La vena anticlericale
In componimenti come Fraa Zenever (1813), On Miracol (1813), Fraa Diodatt (1814), La mia povera nonna la gh’aveva (1810), troviamo trascrizioni in tono di caricatura popolaresca di leggende della devozione medievale, con evidenti ascendenze illuministiche e volteriane nell’atteggiamento morale e sociale del poeta. Tali ascendenze sono pure evidenti nelle poesie satiriche che hanno come bersaglio l’aristocrazia reazionaria ed il basso clero ignorante, bigotto e parassita (si ricordano La preghiera, satira della boria aristocratica mascherata da pio zelo religioso, e La nomina del Cappellan, quadro spietato della vita dell’aristocrazia nera e del clero più povero e affamato).[3]

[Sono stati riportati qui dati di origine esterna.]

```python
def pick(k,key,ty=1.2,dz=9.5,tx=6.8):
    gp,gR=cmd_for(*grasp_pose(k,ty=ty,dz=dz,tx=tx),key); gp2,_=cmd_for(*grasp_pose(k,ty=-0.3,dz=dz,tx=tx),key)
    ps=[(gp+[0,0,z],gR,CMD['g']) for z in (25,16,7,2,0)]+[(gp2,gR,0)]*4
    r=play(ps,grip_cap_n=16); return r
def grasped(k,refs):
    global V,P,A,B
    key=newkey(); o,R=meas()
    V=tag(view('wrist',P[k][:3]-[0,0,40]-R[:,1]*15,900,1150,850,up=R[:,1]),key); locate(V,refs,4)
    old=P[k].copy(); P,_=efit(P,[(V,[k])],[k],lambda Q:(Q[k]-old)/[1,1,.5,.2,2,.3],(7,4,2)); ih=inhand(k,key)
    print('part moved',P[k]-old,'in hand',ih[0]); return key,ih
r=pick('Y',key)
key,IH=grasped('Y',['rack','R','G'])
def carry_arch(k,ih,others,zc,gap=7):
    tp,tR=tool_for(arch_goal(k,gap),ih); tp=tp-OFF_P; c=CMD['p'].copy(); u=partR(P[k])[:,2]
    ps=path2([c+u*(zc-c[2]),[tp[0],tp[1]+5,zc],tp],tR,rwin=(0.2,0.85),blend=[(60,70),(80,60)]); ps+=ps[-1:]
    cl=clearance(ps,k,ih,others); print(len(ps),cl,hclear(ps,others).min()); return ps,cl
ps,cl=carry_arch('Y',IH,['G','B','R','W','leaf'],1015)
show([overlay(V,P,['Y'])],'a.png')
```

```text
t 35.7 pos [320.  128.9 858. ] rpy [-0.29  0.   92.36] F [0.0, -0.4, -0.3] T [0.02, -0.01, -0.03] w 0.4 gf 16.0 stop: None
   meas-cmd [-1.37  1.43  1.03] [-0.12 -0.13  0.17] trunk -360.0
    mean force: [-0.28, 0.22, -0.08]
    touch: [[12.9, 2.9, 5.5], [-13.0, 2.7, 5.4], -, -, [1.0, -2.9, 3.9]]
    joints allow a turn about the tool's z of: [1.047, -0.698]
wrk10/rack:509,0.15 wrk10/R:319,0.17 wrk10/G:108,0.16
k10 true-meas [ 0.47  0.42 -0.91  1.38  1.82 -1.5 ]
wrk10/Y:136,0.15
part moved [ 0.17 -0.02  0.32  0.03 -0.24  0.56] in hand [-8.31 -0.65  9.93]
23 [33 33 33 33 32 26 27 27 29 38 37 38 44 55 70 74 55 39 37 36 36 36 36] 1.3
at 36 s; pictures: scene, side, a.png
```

È interessante notare che molte delle satire anticlericali più feroci venivano accolte molto favorevolmente da una buona fetta di ecclesiastici, a loro volta critici contro i costumi di una parte della chiesa dell’epoca. Negli anni di attività di Porta, in Lombardia aveva una discreta diffusione le idee del Giansenismo, dal quale era stato influenzato ad esempio Alessandro Manzoni. Nelle opere di Manzoni comunque traspare una buona opinione dell’autore verso il clero regolare, che invece è tra i bersagli preferiti di Porta.
Le figure popolari
Le già citate Desgrazzi de Giovannin Bongee escono nel 1812 e vengono apprezzate fin da subito, seguite due anni dopo dalle Olter desgrazzi de Giovannin Bongee. Il protagonista è un giovane garzone di bottega, vittima di una serie di disavventure col potere. Porta sceglie di farle raccontare da Giovannin a un anonimo ascoltatore, quasi come un monologo teatrale. Seguono El lament del Marchionn di gamb’avert (1816) e quello che molti critici considerano il suo capolavoro, La Ninetta del Verzee (1814), la struggente confessione di una prostituta.

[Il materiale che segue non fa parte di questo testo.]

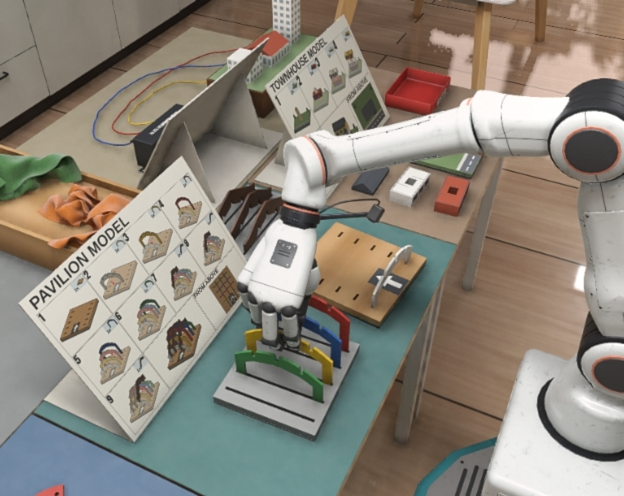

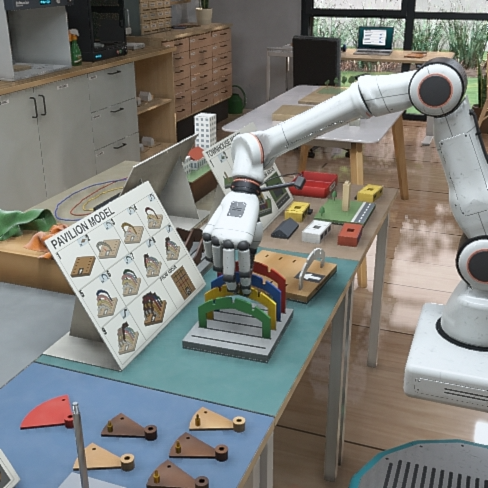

Pur scrivendo negli anni di maggior fortuna del Romanticismo e dichiarandosi romantico, Porta si distacca dall’idea di popolo propria di questa corrente artistica. I popolani di Porta non sono idealizzati né in senso sociale né in senso patriottico: non si trovano tracce né di una visione positiva a priori dei ceti più bassi, né di una loro glorificazione in nome del nascente nazionalismo italiano — lo scarso patriottismo di Porta, che amava fortemente la sua città Milano, ma ben poco l’idea di una nazione italiana, tra l’altro, è stato citato tra le cause della sua scarsa fortuna di pubblico e critica durante e dopo il Risorgimento.
La satira politica
Al filone politico appartengono soprattutto i sonetti, come Paracar che scappee de Lombardia (1814), E daj con sto chez-nous, ma sanguanon (1811), Marcanagg i politegh secca ball (1815), Quand vedessev on pubblegh funzionari (1812).

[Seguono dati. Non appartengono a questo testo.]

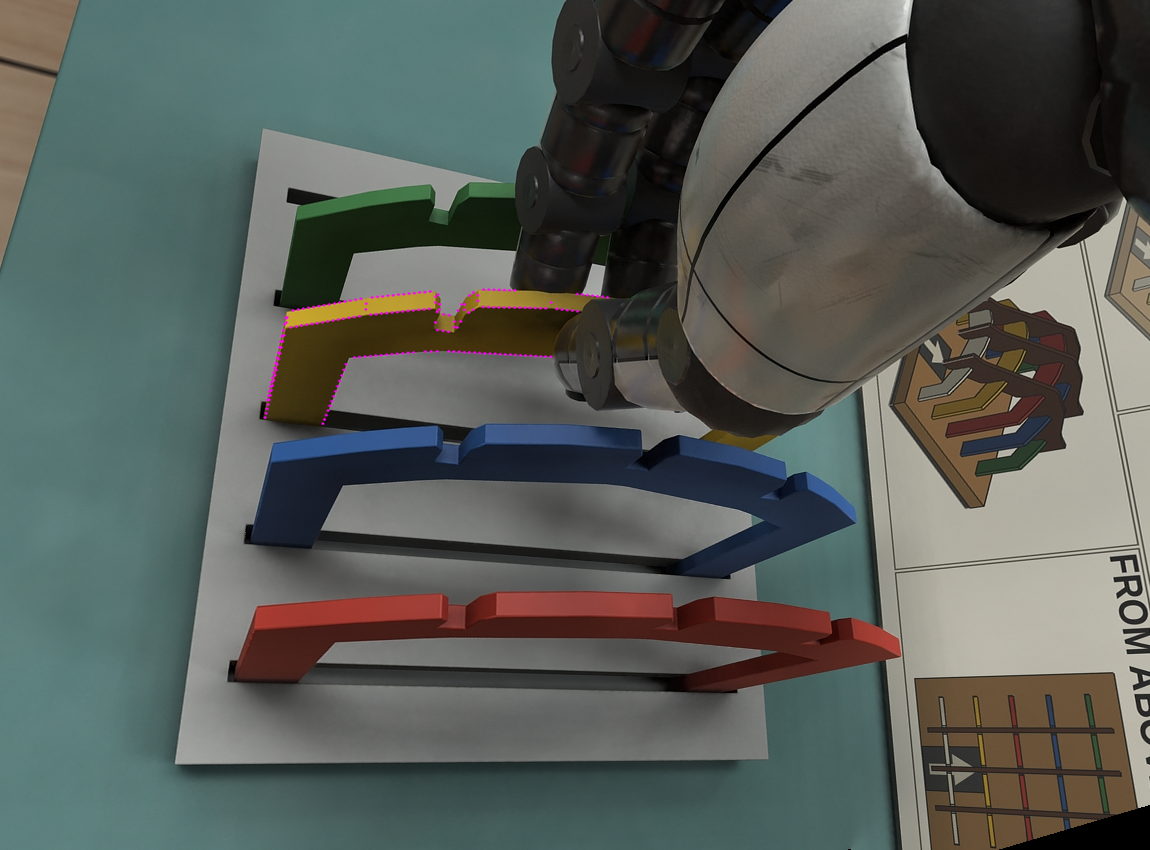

Fra le poesie che non appartengono a uno dei tre filoni sopraddetti ricordiamo soprattutto i sonetti in difesa della scelta del milanese o in difesa di Milano. Celeberrimi I paroll d’on lenguagg, car sur Gorell (1812) in difesa dei dialetti (o, meglio, delle lingue locali) e El sarà vera fors quell ch’el dis lu (1817) in difesa di Milano.
Fra le poesie più propriamente umoristiche ricordiamo Dormiven dò tosann tutt dò attaccaa (1810) e la brevissima Epitaffi per on can d’ona sciora marchesa (1810).
La restaurazione austriaca del 1815 deluse profondamente il Porta che aveva sperato in un’indipendenza della Lombardia.
Certamente però non rimpianse l’occupazione francese, come è chiaramente espresso in molti sonetti e nella chiusa di Paracar che scappée de Lombardia:
«de podè nanca vess indifferent sulla scerna del boja che ne scanna.»
Nella poesia degli ultimi anni si accentuano i caratteri antinobiliari contro la classe che inaspettatamente era tornata a dominare. Testimoni di questa fase “alla Parini” sono La nomina del Cappellan (1819), una rielaborazione ancora più comico-satirica dell’episodio della “vergine cuccia” di pariniana memoria in cui stavolta il pretino arrivista si munisce di fette di salame per accattivarsi la cagnetta, Offerta a Dio (1820) e Meneghin biroeu di ex monegh (1820).